In 1817, settlers at the Red River Colony petitioned Joseph-Octave Plessis, Bishop of Quebec, for a resident priest. In 1818, Plessis sent Rev. Joseph-Norbert Provencher, Rev. Dumoulin and seminarian Guilaume Etienne Edge to open a mission on the Red River in present-day Manitoba, where the majority of settlers were Irish and Scottish Catholics. Provencher's assignment was to convert the Indian nations and to "morally improve" the delinquent Christians who had "adopted the ways of the Indians."

Arriving at Fort Douglas in mid-July, they were given land on the east bank of the Red River by Thomas Douglas, 5th Earl of Selkirk, of the Hudson's Bay Company. They immediately set to work to build a house before winter. Part of the building served as a chapel, which Provencher dedicated to the missionary, Saint Boniface. The mission at Saint-Boniface was highly successful. In 1819, Provencher was appointed Auxiliary Bishop of Quebec with the titular title of Bishop of Juliopolis, and vicar general for the northwest. A second parish, St. François Xavier, was established in 1828 for a Métis community established by Cuthbert Grant at White Horse Plains.

Construction of Saint-Boniface Cathedral commenced in 1832 and was completed in 1839. In 1844, Bishop Provencher persuaded four sisters of the Grey Nuns of Montreal to come to Saint-Boniface. In 1845, the Vicariate Apostolic of the North West was formed with Provencher as ordinary. The area separated from Archdiocese of Québec comprised the entire territory west of the Great Lakes and as far north as the Pole. In 1847, the North West Vicariate was raised to the status of diocese, suffragan to Québec. In June 1850, Oblate missioner Alexandre-Antonin Taché was named coadjutor bishop to Provencher, whom he succeeded upon Provencher's death in July 1853. The following year, the name of the diocese was changed from that of the Diocese of the North West to the Diocese of Saint-Boniface.

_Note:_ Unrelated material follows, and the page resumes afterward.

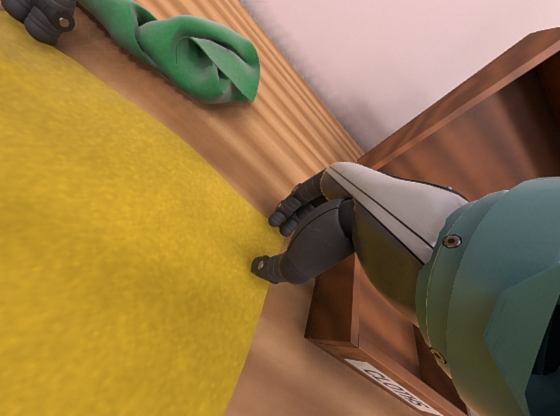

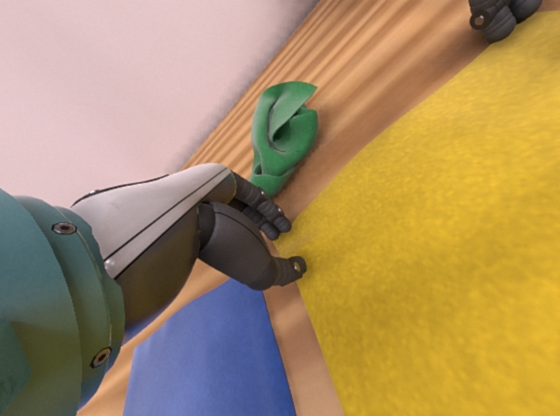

On April 8, 1862 the Apostolic Vicariate of Athabaska Mackenzie was erected from territory split off from the Diocese of Saint-Boniface. On September 22, 1871 Saint-Boniface was raised to a
metropolitan archdiocese, while at the same time, it lost territory with the establishment of the Diocese of Saint Albert. Taché became the first archbishop. In 1874, he brought the Sisters of the Holy Names of Jesus and Mary from Québec to teach at St. Mary's Academy (Winnipeg). The area of the Archdiocese was again reduced on July 11, 1882 as part of its contribution to the Apostolic Vicariate of Pontiac, but was increased in 1889 with the reassignment of some land from the Diocese of Saint Albert.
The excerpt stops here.